For your chosen scenario, produce a complete controller design document covering all of the following sections. Each section should be at least a paragraph of substantive engineering reasoning. This is the core work of the lesson.
SECTION 1 — TASK ANALYSIS
Write a precise statement of the motion control problem. Identify: What is the plant (the physical system being controlled)? What is the setpoint at each phase of the task? What are the key disturbances the controller must reject? What are the hard constraints (force limits, time limits, safety limits)?
SECTION 2 — SENSING
List every sensor your controller requires. For each sensor, specify: what physical quantity it measures, its approximate sample rate, and how its reading is used by the controller. Include at least two distinct sensor types. Identify one sensor failure mode and how the system should respond.
SECTION 3 — KINEMATICS AND MOTION PLANNING
Describe how inverse kinematics will be handled for this task. Will you use analytical IK, numerical IK, or a pre-computed approach? Explain why. Describe how the motion path is planned — will you use RRT, a pre-taught path, or a simpler trajectory generator? Justify your choice based on whether obstacles are present, whether the environment is static, and time constraints.
SECTION 4 — CONTROL LAW
Describe your closed-loop control law in full. Which controller type will you use at the joint level (PID, torque-based, impedance, admittance)? Reason about each of the three PID terms: is integral needed (steady-state error?), is derivative needed (overshoot risk?). If impedance or admittance control is used, specify whether you need high or low stiffness, and in which directions, and why. Describe the cascade structure if you use an inner and outer loop.

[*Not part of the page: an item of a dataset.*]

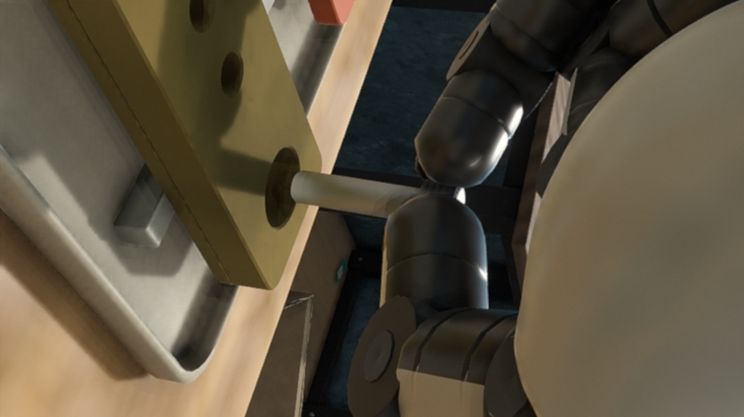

SECTION 5 — DYNAMICS AND FEEDFORWARD
Does your task require dynamics compensation? Reason through: Is gravity compensation needed? Are speeds high enough that Coriolis terms matter? Do you need inverse dynamics feedforward to achieve your cycle time or force accuracy? What happens to performance if you omit dynamics compensation?

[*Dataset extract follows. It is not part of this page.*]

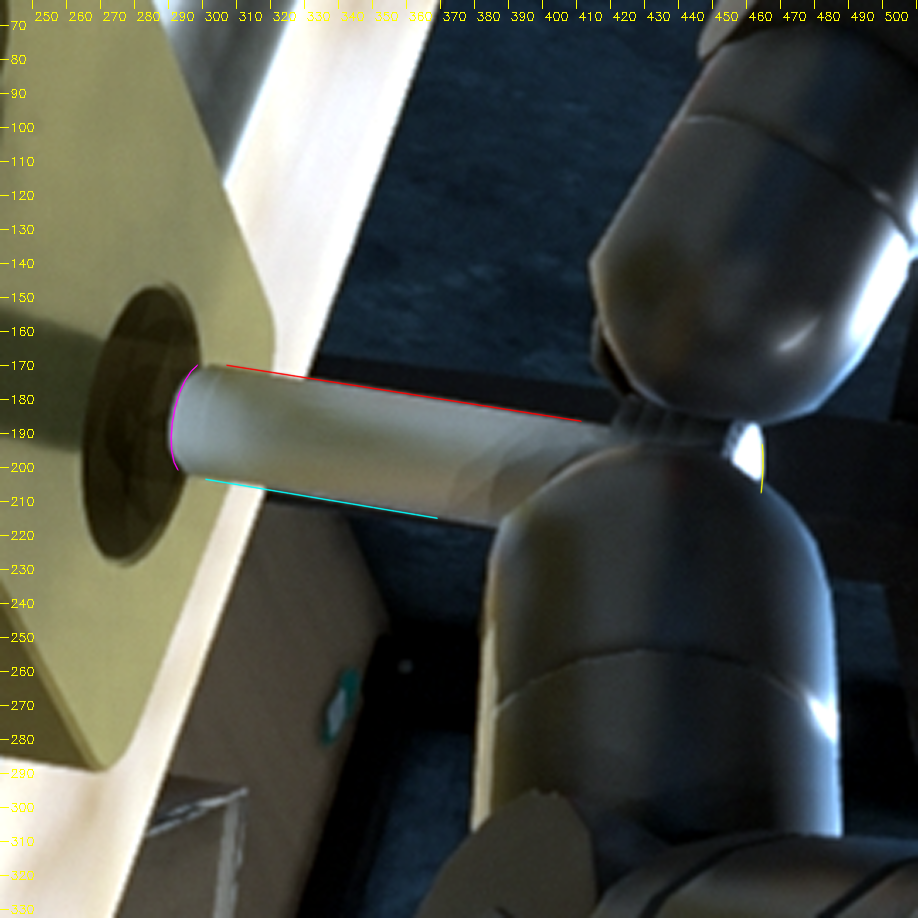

SECTION 6 — FAILURE MODE ANALYSIS
Identify three specific failure modes — physical situations where your controller design could fail to achieve the task or could cause damage or injury. For each: describe the failure precisely, identify which part of your control architecture fails, and propose one engineering mitigation.
SECTION 7 — DESIGN REFLECTION
Write a paragraph answering: What is the single biggest technical risk in your design? What would you test first in a prototype, and why? If you had to cut one feature to meet a budget constraint, what would you cut and what capability would you sacrifice?

Peer Review Protocol

When reviewing a classmate's design: focus on internal consistency first. Does their sensor selection actually measure what their control law needs? Does their motion planning approach make sense given their stated environment (static vs. dynamic)? Is their compliance reasoning correct for the contact forces involved? Identifying gaps in consistency is more valuable feedback than stylistic comments.

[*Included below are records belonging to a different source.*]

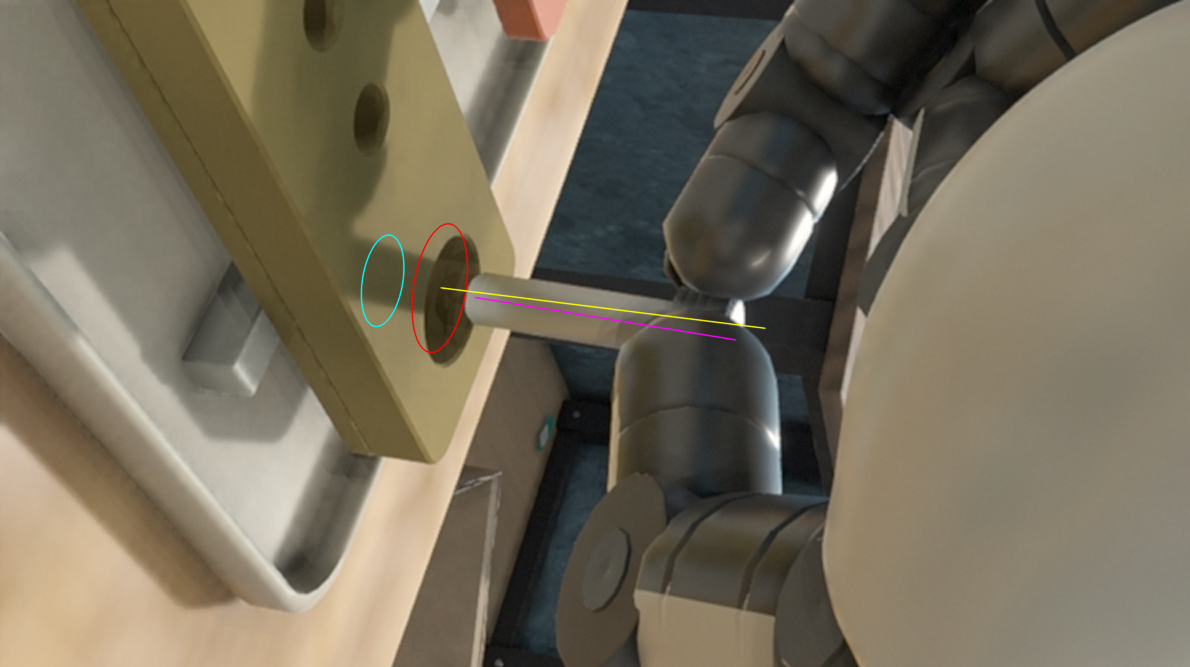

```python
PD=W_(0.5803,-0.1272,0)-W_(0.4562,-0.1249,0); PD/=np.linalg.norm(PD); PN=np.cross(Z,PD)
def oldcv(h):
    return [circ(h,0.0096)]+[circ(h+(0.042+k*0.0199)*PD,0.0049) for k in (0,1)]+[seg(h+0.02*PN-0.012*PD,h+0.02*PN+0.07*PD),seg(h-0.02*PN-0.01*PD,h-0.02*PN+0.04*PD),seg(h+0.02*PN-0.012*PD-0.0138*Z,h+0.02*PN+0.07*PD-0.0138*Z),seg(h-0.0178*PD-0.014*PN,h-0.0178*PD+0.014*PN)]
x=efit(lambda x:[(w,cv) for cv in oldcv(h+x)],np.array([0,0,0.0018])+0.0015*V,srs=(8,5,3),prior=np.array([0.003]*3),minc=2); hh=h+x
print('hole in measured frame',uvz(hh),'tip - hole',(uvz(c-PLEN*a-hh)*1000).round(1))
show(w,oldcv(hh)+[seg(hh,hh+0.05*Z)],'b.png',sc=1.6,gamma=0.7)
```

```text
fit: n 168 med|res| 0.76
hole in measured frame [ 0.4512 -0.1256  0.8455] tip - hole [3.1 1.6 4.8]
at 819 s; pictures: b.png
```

In Scenario 1 (Precision Dispensing), the dispenser tip must contact the board surface with no more than 0.5 N of force. A student proposes using a pure position controller with very fine Z-height measurement. What is the fundamental problem with this approach?

For Scenario 2 (Fruit Harvesting), a student argues that RRT motion planning should be run once offline and the resulting path stored for all future harvests. What is the critical flaw in this argument?